Catherine Margaret Ashton or Baroness Ashton of Upholland was born in Lancashire. After gaining a degree in economics at the University of London, Baroness Ashton has had a varied career in the third sector before her rise up the political ladder, culminating in her new high-profile role as the European Union’s first High Representative for Foreign Affairs.

She began work in the 1970s as an administrator at the Campaign for Nuclear Disarmament, later being elected as one of its vice-chairs. Baroness Ashton then went on to lead Business in the Community, a charitable organisation concerned with fighting inequality. As director between 1983 and 1989, she established organisations such as the Employers’ Forum on Disability, Opportunity Now and the Windsor Fellowship.

Between 1998 and 2001, she chaired Hertfordshire Health Authority, later becoming the Vice President of the National Council for One Parent Families.

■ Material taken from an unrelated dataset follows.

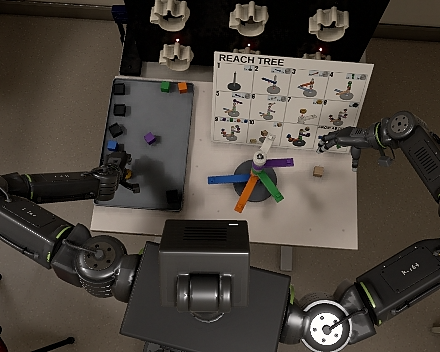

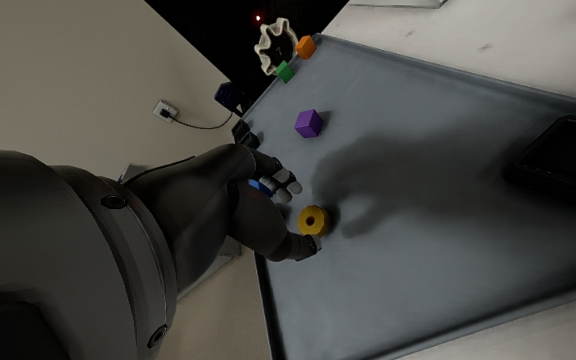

After being appointed a life peer by Tony Blair in 1999, she worked as a junior minister in the Department of Education and was responsible for Labour’s flagship education project, Sure Start. She switched to the Ministry of Constitutional Affairs in 2004 where she was voted politician of the year in 2006 by Stonewall, the gay rights organisation, for championing equality and human rights.

In 2007 she was promoted to Leader of the Lords where she took responsibility for equalities issues and pushed proposals such as allowing victims of forced marriages to seek compensation under the Forced Marriages Bill in 2007.

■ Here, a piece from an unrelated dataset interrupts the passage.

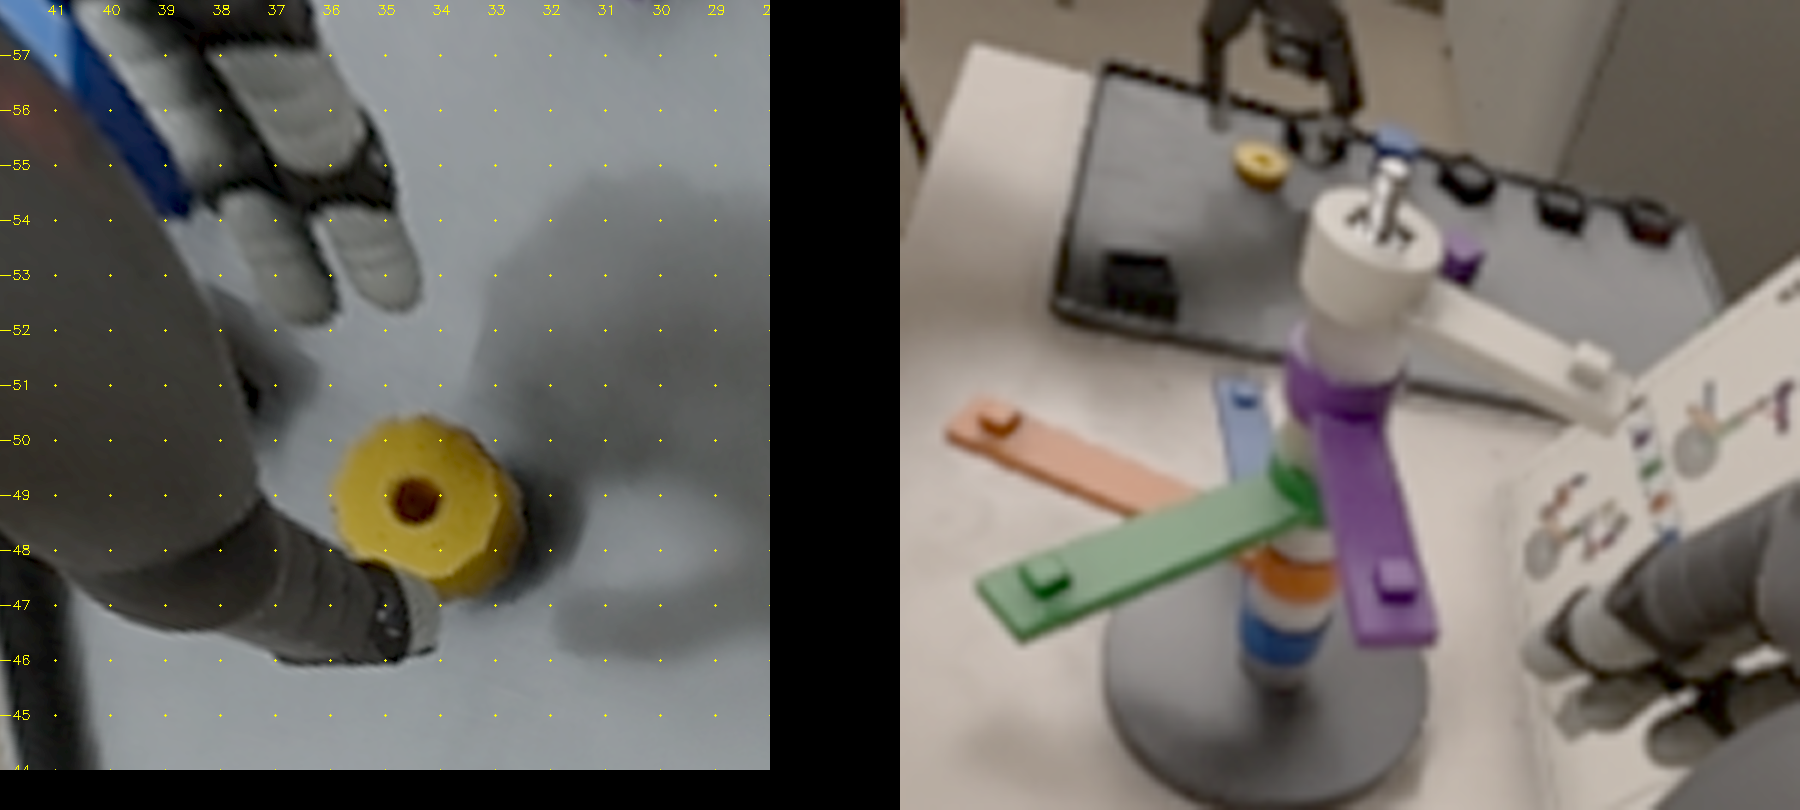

Baroness Ashton was appointed as the first British woman EU Trade Commissioner after being chosen to replace Lord Mandelson last year. In this role she has widely been regarded a success and built a reputation as a competent negotiator who achieves results, after leading trade negotiations with China and other key powers and arguing the case for free trade. According to the European Commission’s website, in her time as Trade Commissioner she has ‘initialled an ambitious and far-reaching trade agreement with South Korea, and solved a number of high-profile trade disputes with major trading partners’, and championed trade as a means of promoting international development.

How Baroness Ashton performs in her new high-profile role remains to be seen but as Denis MacShane, former Europe Minister is quoted in the Times as saying: ‘She was Labour’s best leader in the House of Lords and anyone who can herd peers will have no trouble with EU foreign ministers’.